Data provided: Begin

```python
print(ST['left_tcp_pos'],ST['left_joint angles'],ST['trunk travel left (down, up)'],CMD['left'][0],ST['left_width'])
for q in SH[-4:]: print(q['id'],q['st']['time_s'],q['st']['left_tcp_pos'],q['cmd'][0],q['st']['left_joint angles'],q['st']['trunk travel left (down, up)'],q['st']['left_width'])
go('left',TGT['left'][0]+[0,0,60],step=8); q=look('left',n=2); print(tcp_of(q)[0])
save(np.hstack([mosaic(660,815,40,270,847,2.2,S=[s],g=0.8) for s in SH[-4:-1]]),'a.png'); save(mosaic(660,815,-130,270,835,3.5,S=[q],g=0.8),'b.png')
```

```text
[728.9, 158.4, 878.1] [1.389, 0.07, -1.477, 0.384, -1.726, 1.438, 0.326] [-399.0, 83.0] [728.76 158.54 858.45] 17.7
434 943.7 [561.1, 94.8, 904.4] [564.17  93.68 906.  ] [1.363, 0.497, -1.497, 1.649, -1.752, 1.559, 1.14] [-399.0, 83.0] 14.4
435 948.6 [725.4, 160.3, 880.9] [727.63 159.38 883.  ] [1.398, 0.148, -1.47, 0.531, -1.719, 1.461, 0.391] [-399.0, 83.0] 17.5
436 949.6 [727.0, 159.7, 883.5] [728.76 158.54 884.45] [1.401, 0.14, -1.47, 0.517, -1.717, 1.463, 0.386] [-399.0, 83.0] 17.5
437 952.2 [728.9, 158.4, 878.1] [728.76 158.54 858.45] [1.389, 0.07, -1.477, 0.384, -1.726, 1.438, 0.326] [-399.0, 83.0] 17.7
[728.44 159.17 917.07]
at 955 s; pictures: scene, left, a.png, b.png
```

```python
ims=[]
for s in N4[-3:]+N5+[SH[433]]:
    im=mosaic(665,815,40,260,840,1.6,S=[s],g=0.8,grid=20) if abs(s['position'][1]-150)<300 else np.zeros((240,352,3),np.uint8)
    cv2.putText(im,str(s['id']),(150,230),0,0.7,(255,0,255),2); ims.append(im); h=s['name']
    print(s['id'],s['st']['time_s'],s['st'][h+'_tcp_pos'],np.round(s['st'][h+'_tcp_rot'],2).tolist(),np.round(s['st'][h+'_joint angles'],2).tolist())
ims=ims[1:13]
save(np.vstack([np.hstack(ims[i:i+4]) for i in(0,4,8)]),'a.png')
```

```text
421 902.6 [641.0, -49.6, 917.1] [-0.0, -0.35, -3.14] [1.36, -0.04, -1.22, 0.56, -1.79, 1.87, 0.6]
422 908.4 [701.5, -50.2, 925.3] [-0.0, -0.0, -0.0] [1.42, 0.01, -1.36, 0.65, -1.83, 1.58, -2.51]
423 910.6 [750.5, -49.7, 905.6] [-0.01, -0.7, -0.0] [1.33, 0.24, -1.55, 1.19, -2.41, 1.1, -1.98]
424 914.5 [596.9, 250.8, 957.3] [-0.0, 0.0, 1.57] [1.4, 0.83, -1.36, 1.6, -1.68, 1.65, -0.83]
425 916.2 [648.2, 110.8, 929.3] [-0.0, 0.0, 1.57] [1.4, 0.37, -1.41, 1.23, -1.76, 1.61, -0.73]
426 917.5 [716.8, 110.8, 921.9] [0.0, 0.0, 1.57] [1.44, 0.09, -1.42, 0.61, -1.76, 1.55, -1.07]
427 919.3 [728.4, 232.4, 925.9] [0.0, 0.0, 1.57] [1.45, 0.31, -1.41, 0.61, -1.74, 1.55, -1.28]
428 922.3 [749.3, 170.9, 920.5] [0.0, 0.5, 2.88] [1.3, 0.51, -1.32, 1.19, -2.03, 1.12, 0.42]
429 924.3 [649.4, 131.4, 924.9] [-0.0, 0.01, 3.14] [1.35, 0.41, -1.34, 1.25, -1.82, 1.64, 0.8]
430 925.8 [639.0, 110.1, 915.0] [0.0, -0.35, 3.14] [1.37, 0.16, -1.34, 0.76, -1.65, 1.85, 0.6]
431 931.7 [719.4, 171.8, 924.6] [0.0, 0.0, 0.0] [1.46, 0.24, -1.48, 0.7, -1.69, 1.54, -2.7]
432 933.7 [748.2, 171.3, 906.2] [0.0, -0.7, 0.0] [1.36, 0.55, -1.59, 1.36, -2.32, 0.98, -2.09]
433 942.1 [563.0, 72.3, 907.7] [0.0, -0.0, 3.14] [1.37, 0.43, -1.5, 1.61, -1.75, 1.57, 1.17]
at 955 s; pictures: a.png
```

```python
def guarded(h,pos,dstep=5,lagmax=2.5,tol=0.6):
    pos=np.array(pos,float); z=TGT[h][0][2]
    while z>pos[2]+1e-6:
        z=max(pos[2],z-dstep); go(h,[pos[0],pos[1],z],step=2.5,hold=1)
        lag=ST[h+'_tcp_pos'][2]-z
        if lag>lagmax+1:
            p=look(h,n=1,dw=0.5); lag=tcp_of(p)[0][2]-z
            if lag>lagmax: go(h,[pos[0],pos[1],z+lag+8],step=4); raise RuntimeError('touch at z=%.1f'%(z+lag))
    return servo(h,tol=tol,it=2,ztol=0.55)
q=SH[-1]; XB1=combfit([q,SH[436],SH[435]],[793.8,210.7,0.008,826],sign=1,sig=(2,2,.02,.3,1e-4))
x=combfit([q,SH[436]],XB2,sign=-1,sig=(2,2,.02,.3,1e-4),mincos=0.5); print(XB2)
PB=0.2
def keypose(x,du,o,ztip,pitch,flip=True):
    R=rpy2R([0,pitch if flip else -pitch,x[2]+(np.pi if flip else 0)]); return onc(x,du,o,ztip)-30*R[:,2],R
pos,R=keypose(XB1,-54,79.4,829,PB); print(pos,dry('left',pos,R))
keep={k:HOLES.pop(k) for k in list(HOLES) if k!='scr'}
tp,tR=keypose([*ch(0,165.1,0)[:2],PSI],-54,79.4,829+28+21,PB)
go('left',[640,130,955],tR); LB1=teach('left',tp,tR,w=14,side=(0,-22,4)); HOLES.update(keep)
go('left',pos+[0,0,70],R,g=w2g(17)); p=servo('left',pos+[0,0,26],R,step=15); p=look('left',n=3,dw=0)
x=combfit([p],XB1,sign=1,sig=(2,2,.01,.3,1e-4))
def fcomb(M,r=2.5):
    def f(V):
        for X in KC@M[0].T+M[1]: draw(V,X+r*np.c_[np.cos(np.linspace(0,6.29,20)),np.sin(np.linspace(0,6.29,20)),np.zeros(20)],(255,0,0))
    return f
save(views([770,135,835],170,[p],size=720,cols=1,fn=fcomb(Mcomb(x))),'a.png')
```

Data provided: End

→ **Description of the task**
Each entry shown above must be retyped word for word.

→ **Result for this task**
```python
print(ST['left_tcp_pos'],ST['left_joint angles'],ST['trunk travel left (down, up)'],CMD['left'][0],ST['left_width'])
for q in SH[-4:]: print(q['id'],q['st']['time_s'],q['st']['left_tcp_pos'],q['cmd'][0],q['st']['left_joint angles'],q['st']['trunk travel left (down, up)'],q['st']['left_width'])
go('left',TGT['left'][0]+[0,0,60],step=8); q=look('left',n=2); print(tcp_of(q)[0])
save(np.hstack([mosaic(660,815,40,270,847,2.2,S=[s],g=0.8) for s in SH[-4:-1]]),'a.png'); save(mosaic(660,815,-130,270,835,3.5,S=[q],g=0.8),'b.png')
```

```text
[728.9, 158.4, 878.1] [1.389, 0.07, -1.477, 0.384, -1.726, 1.438, 0.326] [-399.0, 83.0] [728.76 158.54 858.45] 17.7
434 943.7 [561.1, 94.8, 904.4] [564.17  93.68 906.  ] [1.363, 0.497, -1.497, 1.649, -1.752, 1.559, 1.14] [-399.0, 83.0] 14.4
435 948.6 [725.4, 160.3, 880.9] [727.63 159.38 883.  ] [1.398, 0.148, -1.47, 0.531, -1.719, 1.461, 0.391] [-399.0, 83.0] 17.5
436 949.6 [727.0, 159.7, 883.5] [728.76 158.54 884.45] [1.401, 0.14, -1.47, 0.517, -1.717, 1.463, 0.386] [-399.0, 83.0] 17.5
437 952.2 [728.9, 158.4, 878.1] [728.76 158.54 858.45] [1.389, 0.07, -1.477, 0.384, -1.726, 1.438, 0.326] [-399.0, 83.0] 17.7
[728.44 159.17 917.07]
at 955 s; pictures: scene, left, a.png, b.png
```

```python
ims=[]
for s in N4[-3:]+N5+[SH[433]]:
    im=mosaic(665,815,40,260,840,1.6,S=[s],g=0.8,grid=20) if abs(s['position'][1]-150)<300 else np.zeros((240,352,3),np.uint8)
    cv2.putText(im,str(s['id']),(150,230),0,0.7,(255,0,255),2); ims.append(im); h=s['name']
    print(s['id'],s['st']['time_s'],s['st'][h+'_tcp_pos'],np.round(s['st'][h+'_tcp_rot'],2).tolist(),np.round(s['st'][h+'_joint angles'],2).tolist())
ims=ims[1:13]
save(np.vstack([np.hstack(ims[i:i+4]) for i in(0,4,8)]),'a.png')
```

```text
421 902.6 [641.0, -49.6, 917.1] [-0.0, -0.35, -3.14] [1.36, -0.04, -1.22, 0.56, -1.79, 1.87, 0.6]
422 908.4 [701.5, -50.2, 925.3] [-0.0, -0.0, -0.0] [1.42, 0.01, -1.36, 0.65, -1.83, 1.58, -2.51]
423 910.6 [750.5, -49.7, 905.6] [-0.01, -0.7, -0.0] [1.33, 0.24, -1.55, 1.19, -2.41, 1.1, -1.98]
424 914.5 [596.9, 250.8, 957.3] [-0.0, 0.0, 1.57] [1.4, 0.83, -1.36, 1.6, -1.68, 1.65, -0.83]
425 916.2 [648.2, 110.8, 929.3] [-0.0, 0.0, 1.57] [1.4, 0.37, -1.41, 1.23, -1.76, 1.61, -0.73]
426 917.5 [716.8, 110.8, 921.9] [0.0, 0.0, 1.57] [1.44, 0.09, -1.42, 0.61, -1.76, 1.55, -1.07]
427 919.3 [728.4, 232.4, 925.9] [0.0, 0.0, 1.57] [1.45, 0.31, -1.41, 0.61, -1.74, 1.55, -1.28]
428 922.3 [749.3, 170.9, 920.5] [0.0, 0.5, 2.88] [1.3, 0.51, -1.32, 1.19, -2.03, 1.12, 0.42]
429 924.3 [649.4, 131.4, 924.9] [-0.0, 0.01, 3.14] [1.35, 0.41, -1.34, 1.25, -1.82, 1.64, 0.8]
430 925.8 [639.0, 110.1, 915.0] [0.0, -0.35, 3.14] [1.37, 0.16, -1.34, 0.76, -1.65, 1.85, 0.6]
431 931.7 [719.4, 171.8, 924.6] [0.0, 0.0, 0.0] [1.46, 0.24, -1.48, 0.7, -1.69, 1.54, -2.7]
432 933.7 [748.2, 171.3, 906.2] [0.0, -0.7, 0.0] [1.36, 0.55, -1.59, 1.36, -2.32, 0.98, -2.09]
433 942.1 [563.0, 72.3, 907.7] [0.0, -0.0, 3.14] [1.37, 0.43, -1.5, 1.61, -1.75, 1.57, 1.17]
at 955 s; pictures: a.png
```

```python
def guarded(h,pos,dstep=5,lagmax=2.5,tol=0.6):
    pos=np.array(pos,float); z=TGT[h][0][2]
    while z>pos[2]+1e-6:
        z=max(pos[2],z-dstep); go(h,[pos[0],pos[1],z],step=2.5,hold=1)
        lag=ST[h+'_tcp_pos'][2]-z
        if lag>lagmax+1:
            p=look(h,n=1,dw=0.5); lag=tcp_of(p)[0][2]-z
            if lag>lagmax: go(h,[pos[0],pos[1],z+lag+8],step=4); raise RuntimeError('touch at z=%.1f'%(z+lag))
    return servo(h,tol=tol,it=2,ztol=0.55)
q=SH[-1]; XB1=combfit([q,SH[436],SH[435]],[793.8,210.7,0.008,826],sign=1,sig=(2,2,.02,.3,1e-4))
x=combfit([q,SH[436]],XB2,sign=-1,sig=(2,2,.02,.3,1e-4),mincos=0.5); print(XB2)
PB=0.2
def keypose(x,du,o,ztip,pitch,flip=True):
    R=rpy2R([0,pitch if flip else -pitch,x[2]+(np.pi if flip else 0)]); return onc(x,du,o,ztip)-30*R[:,2],R
pos,R=keypose(XB1,-54,79.4,829,PB); print(pos,dry('left',pos,R))
keep={k:HOLES.pop(k) for k in list(HOLES) if k!='scr'}
tp,tR=keypose([*ch(0,165.1,0)[:2],PSI],-54,79.4,829+28+21,PB)
go('left',[640,130,955],tR); LB1=teach('left',tp,tR,w=14,side=(0,-22,4)); HOLES.update(keep)
go('left',pos+[0,0,70],R,g=w2g(17)); p=servo('left',pos+[0,0,26],R,step=15); p=look('left',n=3,dw=0)
x=combfit([p],XB1,sign=1,sig=(2,2,.01,.3,1e-4))
def fcomb(M,r=2.5):
    def f(V):
        for X in KC@M[0].T+M[1]: draw(V,X+r*np.c_[np.cos(np.linspace(0,6.29,20)),np.sin(np.linspace(0,6.29,20)),np.zeros(20)],(255,0,0))
    return f
save(views([770,135,835],170,[p],size=720,cols=1,fn=fcomb(Mcomb(x))),'a.png')
```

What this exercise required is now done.